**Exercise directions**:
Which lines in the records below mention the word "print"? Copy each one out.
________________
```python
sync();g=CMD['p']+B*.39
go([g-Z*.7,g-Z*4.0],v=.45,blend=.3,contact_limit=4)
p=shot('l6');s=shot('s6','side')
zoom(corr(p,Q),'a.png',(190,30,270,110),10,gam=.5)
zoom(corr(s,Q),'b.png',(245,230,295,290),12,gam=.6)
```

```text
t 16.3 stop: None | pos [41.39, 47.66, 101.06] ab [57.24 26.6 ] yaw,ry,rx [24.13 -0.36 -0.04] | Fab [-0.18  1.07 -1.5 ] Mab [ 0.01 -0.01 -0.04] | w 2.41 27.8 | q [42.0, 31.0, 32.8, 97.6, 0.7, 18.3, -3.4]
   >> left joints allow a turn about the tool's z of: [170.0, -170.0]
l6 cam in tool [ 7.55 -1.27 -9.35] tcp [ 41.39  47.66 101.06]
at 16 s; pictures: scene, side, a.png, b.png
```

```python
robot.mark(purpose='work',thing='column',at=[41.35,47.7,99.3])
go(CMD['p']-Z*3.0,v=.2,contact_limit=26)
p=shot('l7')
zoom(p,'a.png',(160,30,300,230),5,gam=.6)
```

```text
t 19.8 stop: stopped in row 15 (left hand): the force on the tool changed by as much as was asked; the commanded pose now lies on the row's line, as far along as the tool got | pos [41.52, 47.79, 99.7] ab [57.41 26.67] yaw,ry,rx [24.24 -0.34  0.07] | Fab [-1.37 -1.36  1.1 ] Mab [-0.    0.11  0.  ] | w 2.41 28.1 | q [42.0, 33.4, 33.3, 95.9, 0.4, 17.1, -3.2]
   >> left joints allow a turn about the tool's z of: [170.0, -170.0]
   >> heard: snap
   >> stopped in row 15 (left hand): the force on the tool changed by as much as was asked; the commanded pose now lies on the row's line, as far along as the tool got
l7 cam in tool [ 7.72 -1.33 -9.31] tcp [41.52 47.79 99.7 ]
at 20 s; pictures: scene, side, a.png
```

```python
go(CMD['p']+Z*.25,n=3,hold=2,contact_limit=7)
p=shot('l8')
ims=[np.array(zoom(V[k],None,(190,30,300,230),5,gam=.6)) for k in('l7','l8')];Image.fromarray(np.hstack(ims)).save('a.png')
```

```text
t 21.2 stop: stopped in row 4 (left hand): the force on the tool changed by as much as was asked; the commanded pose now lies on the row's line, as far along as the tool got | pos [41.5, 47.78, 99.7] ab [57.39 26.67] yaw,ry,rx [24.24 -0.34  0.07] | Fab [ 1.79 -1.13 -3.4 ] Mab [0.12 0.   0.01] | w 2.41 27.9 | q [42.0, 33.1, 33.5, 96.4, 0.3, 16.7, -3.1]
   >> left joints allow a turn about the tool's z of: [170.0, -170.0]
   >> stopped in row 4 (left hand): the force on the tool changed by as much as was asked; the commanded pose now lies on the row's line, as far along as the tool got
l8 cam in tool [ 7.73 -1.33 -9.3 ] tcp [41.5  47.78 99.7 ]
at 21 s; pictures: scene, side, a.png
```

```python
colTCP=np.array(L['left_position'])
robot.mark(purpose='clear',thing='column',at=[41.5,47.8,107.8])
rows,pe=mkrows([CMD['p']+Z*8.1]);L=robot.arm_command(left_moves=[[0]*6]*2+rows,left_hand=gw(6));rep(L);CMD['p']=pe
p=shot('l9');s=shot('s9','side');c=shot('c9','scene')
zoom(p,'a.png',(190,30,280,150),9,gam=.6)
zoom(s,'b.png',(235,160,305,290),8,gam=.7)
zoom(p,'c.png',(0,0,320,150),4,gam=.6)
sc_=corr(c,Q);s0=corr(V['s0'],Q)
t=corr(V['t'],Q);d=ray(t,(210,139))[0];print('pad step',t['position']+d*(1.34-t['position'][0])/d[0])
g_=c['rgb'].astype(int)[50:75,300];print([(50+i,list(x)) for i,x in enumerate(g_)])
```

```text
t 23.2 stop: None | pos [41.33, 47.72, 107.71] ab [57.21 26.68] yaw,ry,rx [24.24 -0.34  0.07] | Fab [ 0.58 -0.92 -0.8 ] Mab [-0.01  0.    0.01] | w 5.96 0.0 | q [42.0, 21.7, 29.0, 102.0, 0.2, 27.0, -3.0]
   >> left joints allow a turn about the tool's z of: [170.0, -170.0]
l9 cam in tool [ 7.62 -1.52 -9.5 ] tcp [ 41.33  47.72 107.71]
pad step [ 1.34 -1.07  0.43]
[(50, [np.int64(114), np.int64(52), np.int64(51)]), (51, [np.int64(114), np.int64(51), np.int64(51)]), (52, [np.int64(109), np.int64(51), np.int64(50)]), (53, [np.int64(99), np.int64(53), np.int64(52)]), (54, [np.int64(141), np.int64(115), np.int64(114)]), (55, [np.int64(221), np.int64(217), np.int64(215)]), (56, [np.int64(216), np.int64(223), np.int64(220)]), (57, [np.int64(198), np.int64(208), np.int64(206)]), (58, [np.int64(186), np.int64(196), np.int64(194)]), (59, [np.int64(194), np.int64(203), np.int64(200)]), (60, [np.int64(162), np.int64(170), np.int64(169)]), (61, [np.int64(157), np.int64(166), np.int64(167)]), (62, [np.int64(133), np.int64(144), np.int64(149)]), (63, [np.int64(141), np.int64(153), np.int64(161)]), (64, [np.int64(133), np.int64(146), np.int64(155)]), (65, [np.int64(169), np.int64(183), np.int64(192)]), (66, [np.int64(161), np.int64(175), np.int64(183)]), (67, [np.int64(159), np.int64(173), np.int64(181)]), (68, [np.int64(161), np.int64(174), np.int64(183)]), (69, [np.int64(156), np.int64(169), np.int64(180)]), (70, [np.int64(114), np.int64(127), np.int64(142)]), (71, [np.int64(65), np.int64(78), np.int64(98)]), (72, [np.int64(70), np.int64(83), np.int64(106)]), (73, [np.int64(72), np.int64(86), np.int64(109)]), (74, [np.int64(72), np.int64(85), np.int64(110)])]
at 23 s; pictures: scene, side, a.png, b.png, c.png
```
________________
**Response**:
t=corr(V['t'],Q);d=ray(t,(210,139))[0];print('pad step',t['position']+d*(1.34-t['position'][0])/d[0])
g_=c['rgb'].astype(int)[50:75,300];print([(50+i,list(x)) for i,x in enumerate(g_)])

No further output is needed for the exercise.